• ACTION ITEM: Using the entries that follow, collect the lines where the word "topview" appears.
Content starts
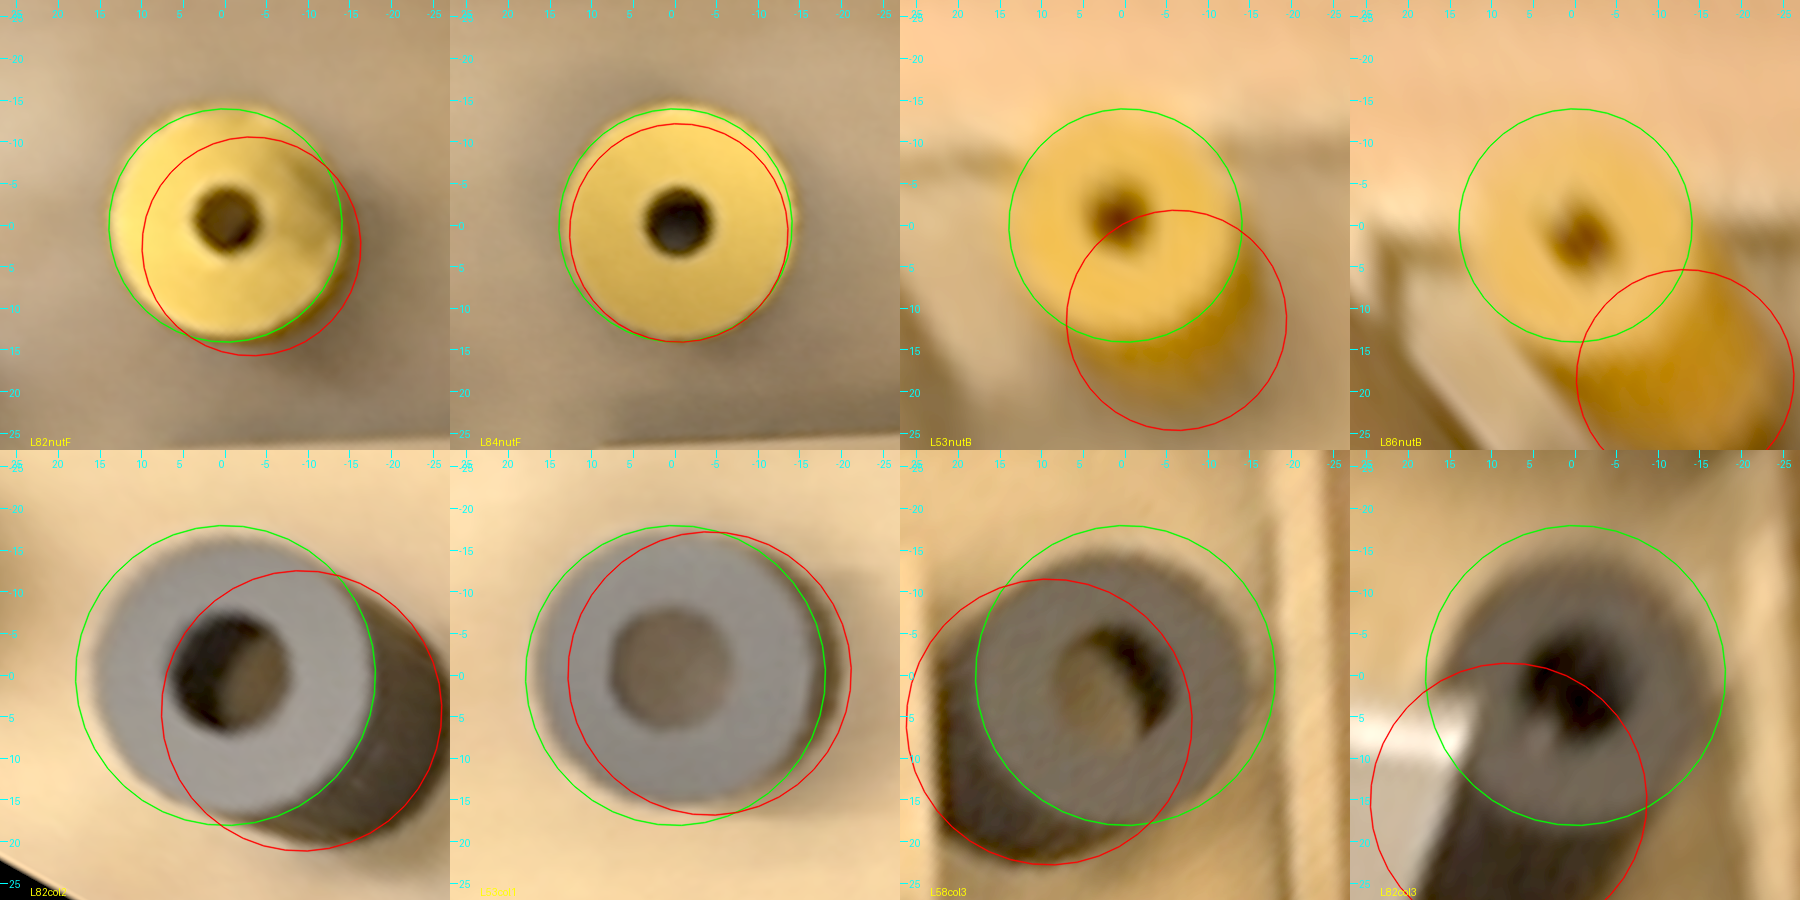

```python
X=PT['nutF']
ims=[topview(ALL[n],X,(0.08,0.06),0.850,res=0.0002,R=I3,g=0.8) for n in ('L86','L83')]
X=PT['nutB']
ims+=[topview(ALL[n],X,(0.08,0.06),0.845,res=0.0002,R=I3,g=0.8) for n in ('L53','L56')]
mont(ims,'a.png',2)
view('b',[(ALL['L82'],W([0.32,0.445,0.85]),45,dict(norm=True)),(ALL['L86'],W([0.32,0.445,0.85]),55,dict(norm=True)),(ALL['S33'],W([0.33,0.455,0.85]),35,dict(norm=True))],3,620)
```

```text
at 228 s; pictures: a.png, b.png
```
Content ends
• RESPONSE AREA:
ims=[topview(ALL[n],X,(0.08,0.06),0.850,res=0.0002,R=I3,g=0.8) for n in ('L86','L83')]
ims+=[topview(ALL[n],X,(0.08,0.06),0.845,res=0.0002,R=I3,g=0.8) for n in ('L53','L56')]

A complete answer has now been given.